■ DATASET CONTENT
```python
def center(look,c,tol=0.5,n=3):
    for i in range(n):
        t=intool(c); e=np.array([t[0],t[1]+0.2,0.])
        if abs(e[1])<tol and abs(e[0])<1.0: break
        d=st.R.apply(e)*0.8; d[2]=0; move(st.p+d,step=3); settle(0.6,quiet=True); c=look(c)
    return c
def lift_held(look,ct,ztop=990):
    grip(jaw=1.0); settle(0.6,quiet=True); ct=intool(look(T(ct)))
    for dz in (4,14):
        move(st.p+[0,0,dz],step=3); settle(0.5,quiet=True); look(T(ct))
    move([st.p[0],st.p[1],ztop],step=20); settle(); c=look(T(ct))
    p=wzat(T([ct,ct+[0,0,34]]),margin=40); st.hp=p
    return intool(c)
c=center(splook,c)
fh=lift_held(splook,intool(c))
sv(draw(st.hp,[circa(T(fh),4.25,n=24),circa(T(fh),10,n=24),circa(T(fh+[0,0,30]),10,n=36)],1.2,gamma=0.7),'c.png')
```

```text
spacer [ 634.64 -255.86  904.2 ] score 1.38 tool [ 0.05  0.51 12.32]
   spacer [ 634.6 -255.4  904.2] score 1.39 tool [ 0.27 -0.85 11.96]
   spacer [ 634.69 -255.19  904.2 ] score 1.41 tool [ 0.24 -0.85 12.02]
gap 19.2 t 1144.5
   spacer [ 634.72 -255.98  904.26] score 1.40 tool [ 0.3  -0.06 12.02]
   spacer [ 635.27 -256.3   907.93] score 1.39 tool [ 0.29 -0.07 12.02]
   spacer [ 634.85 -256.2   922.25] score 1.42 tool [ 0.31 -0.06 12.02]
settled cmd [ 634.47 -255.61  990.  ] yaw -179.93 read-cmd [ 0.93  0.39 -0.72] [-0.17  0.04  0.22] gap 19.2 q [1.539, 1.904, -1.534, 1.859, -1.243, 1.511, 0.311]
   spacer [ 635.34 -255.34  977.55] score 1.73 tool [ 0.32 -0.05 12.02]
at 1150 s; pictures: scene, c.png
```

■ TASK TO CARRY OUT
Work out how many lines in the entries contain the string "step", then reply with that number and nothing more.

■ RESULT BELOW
3